Глубокие морщины избороздили высокий лоб... Бывает, что молодые люди врезывают в кору молодых деревьев имена, годы, отдельные слова. Когда деревья стареют, надписи эти все глубже и глубже чернеют в коре. Каждое имя это рассказ, каждый год - история, каждое отдельное слово - песня радости или горя. И глубокие морщины в этом высоком лбу говорили о том же.
Голос его был беззвучен, как у человека, долго говорившего среди бури, проносившейся над его головой. Лишь иногда прорывались грозные звуки, как отдаленные раскаты грома.
- Я пришел, - сказал он просто и спокойно: - попросить тебя передать русскому народу привет и благодарность. Мы так охотно сделали бы это сами{4}. А потом я порасскажу тебе кое-что. Ты поймешь тогда, что я хотел сказать, говоря, что я не писатель{5}.
Я жил счастливым человеком на своей ферму в Гонигспрейте. Шестнадцать сыновей и дочерей составляли мою радость и гордость. Я не был честолюбив и держался в стороне от политической сутолоки. Но я жил в тесной связи со своим народом, любя всей душой свою свободную Оранжевую республику, которая не даром носила имя "Оранской", этого покрова и защиты моих предков гугенотов и гёзов.
Теперь я бедняк. Дом мой сожжен, страна разорена, стада уничтожены. Женя моя с детьми скитались долго-долго, пока ее, наконец, взяли в плен, и не выпускали, потому. что она была моя жена. Смерть скосила многих их милых мне. А моя страна, моя отчизна!.. Я все похоронил, мою любовь, мою гордость, мою будущность. Вот как это произошло.
И он начал рассказ просто, без прикрас, как он говорит и в книге. Но теперь я все понял. Под впечатлением его личности мне все стало ясно.

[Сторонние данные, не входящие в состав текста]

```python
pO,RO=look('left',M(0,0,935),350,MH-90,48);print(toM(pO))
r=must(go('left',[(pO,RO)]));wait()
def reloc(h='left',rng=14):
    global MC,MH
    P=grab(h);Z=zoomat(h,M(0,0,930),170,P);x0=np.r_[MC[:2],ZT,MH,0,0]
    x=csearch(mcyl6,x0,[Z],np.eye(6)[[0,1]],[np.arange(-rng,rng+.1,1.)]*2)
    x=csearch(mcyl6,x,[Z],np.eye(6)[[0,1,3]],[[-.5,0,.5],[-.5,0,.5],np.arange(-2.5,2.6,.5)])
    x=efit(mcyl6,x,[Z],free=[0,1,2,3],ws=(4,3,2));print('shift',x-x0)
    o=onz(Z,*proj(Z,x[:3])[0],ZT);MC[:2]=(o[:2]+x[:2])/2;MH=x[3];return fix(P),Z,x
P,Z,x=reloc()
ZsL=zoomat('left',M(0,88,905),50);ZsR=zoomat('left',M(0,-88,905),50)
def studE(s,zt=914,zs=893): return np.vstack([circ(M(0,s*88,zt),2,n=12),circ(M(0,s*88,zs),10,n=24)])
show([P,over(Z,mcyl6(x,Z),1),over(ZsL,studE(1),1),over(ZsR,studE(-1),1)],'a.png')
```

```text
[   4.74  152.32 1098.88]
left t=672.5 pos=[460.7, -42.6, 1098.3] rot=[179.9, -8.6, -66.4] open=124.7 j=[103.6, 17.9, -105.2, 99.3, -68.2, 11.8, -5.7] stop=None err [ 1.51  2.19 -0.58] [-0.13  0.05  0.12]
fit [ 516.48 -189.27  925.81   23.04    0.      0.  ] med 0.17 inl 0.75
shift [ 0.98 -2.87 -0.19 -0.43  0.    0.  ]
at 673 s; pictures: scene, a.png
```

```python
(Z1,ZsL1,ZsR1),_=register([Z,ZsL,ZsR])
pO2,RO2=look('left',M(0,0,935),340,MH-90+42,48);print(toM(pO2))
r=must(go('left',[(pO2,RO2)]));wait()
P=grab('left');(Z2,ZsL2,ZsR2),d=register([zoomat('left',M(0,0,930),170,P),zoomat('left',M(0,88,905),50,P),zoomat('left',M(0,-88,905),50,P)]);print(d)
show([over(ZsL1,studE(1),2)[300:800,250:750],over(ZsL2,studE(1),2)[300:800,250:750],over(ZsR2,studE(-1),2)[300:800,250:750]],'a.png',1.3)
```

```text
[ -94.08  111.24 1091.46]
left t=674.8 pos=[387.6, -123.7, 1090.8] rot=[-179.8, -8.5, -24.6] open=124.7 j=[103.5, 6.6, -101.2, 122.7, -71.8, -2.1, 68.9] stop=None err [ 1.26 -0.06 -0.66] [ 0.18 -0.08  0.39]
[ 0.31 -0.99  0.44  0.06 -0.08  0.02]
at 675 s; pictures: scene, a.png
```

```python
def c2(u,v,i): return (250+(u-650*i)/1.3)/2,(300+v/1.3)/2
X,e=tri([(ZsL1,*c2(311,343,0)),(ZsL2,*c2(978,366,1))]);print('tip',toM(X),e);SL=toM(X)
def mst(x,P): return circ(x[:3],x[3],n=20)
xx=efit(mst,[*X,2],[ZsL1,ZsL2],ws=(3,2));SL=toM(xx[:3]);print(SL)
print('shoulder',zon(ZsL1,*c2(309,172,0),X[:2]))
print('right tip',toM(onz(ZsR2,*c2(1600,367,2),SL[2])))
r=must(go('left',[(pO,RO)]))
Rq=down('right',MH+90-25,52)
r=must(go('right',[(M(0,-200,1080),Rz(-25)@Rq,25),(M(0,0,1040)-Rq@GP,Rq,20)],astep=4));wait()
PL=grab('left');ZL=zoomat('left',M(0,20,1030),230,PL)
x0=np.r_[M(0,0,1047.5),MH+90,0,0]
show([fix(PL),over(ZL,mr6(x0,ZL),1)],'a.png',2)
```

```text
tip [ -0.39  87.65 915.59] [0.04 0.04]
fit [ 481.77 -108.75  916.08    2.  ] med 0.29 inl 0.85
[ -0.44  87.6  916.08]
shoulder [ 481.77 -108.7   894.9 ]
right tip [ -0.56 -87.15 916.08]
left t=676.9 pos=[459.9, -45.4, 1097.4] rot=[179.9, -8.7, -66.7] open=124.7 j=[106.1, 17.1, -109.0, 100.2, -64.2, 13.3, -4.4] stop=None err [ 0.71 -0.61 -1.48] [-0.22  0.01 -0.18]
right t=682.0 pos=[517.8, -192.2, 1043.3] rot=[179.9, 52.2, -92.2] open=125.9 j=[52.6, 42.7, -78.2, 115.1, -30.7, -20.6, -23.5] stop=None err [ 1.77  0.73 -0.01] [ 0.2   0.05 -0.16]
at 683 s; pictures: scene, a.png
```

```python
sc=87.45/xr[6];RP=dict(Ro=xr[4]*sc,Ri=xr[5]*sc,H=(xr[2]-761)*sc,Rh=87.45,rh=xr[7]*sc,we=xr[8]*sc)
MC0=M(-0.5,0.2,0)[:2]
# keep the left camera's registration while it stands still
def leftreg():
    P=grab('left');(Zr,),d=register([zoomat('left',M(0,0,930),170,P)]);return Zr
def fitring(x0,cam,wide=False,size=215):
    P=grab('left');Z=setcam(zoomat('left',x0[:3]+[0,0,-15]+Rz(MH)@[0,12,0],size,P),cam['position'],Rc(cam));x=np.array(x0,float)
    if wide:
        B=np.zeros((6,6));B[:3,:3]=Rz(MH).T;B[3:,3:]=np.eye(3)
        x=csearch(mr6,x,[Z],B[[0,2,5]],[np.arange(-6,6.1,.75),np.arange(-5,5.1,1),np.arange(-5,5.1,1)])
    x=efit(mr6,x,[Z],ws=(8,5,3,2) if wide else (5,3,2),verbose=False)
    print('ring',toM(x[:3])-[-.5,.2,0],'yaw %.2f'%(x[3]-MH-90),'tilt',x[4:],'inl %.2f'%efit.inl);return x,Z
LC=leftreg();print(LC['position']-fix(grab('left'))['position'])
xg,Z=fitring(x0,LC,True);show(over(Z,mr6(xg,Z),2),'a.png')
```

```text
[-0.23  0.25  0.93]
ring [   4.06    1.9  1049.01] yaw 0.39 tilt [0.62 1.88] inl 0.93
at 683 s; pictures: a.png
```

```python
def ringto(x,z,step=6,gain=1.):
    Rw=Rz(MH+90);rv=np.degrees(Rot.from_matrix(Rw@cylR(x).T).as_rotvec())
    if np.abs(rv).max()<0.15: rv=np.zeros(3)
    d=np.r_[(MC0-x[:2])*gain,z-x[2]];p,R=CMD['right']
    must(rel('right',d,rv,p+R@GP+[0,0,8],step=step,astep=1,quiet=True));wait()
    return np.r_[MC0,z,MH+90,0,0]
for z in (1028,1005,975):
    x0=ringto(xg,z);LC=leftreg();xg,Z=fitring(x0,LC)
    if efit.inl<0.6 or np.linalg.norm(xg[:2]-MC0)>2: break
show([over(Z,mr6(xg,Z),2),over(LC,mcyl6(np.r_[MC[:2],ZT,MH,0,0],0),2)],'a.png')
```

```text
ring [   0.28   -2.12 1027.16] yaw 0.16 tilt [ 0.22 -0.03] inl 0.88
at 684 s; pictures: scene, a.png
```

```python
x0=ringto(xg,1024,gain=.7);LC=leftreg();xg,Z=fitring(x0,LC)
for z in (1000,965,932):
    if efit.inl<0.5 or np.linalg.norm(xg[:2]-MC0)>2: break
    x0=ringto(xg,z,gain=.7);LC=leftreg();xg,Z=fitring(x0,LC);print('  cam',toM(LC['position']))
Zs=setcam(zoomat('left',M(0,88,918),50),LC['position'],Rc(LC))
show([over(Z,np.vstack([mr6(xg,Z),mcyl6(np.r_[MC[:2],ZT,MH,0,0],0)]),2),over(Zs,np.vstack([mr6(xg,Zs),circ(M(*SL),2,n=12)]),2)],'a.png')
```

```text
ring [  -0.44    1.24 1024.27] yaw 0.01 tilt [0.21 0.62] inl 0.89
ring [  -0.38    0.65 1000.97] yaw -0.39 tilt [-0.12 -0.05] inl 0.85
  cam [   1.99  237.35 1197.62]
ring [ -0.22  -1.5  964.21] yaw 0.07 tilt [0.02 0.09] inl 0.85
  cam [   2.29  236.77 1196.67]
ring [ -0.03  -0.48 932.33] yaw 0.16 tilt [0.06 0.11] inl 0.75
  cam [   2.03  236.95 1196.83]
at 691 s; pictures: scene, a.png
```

Он продолжал рассказ. По временам он останавливался, устремлял взор в темноту и проводил рукой по глазам. Мозолистая рука была влажна. Иногда очи его как бы уходили в глазные впадины, и в глубине клокотало что-то. Мне чудились отзвуки далекой грозы. Чело омрачилось как бы от сильной внутренней боли. И крепкое тело дрожало и трепетало, как в лихорадке. Он покрыл лицо руками и умолк. Все было тихо. Молча встал он. Я был один.
И снова я взял рукопись. Другими глазами, однако, читал я ее теперь. Я понял, что эта не книга в обыкновенном смысле слова. Чтобы оценить ее, надо проникнуться личностью самого Девета, уяснить себе его нравственный облик. Надо понять это снисхождение и моральную высоту, с которой оно во враге всегда видит человека, эту чарующую простоту, когда он двумя-тремя словами говорит о факте, который мог бы прославить целую армию. Этот герой набрасывает покров на собственные подвиги, чтобы выдвинуть мужество других. С детскою наивностью удивляется он, как можно вести войну "таким образом". Непоколебимая воля уживается в нем с сердечною теплотой, железная энергия с добровольным подчинением такому человеку, как Штейн. Для того, кто прочтет книгу таким образом вместе с Деветом, он станет палимпсестом, в котором из-под видимых письмен выступят невидимые.
И их то мы и должны читать. Девет поведает нам о глубокой, жгучей боли, вызываемой изменой братьев и малодушием бюргеров, но, с другой стороны, и об этой непоколебимой вере в Бога: "Наша борьба - это борьба веры, и именно поэтому мы не можем прекратить ее; разве не все равно - роем ли мы могилу самим себе или свободе?"
Это книга слез, но и книга грозного обвинения против цивилизации, против извращенного христианства, наряду с которыми мрут 20,000 беззащитных женщин и детей. Прокурором человечества является этот фермер из Гонигспрайта, который возрождает страшное обвинение против всей Европы!.. И в то же время это человек, который еще дождется своего Гомера, своего Бояна, который воспоет на весь мир вещие песни о его подвигах.
Какое влияние будет иметь эта книга? Мне сдается, что мысли, в ней заключающиеся, напоминают древние статуи Будды на острове Ява. В течение столетий они покоятся в земле, и равнодушная толпа проходит по ним. Но вот пытливый исследователь раскапывает их, и снова сияют они яркою красою.
Может быть, и наше мелочное время вскоре затянет мысли света слоем песка и тины. Но и течения, по милости Божией, меняются. У людей, подобных Девету течет в жилах пророческая кровь.
Дух земли говорит в "Фаусте" Гёте:
"Так на станке проходящих веков
Тку я живую одежду богов"
Наступают времена, когда и лаковые полусапожки попирают одежду богов, именуемую справедливостью и любовью, рвут и оскверняют эту одежду. Тогда являются новые пророки и вновь возобновляют старую борьбу, и ткут новую одежду, наименование которой, остается незыблемым: справедливость и любовь!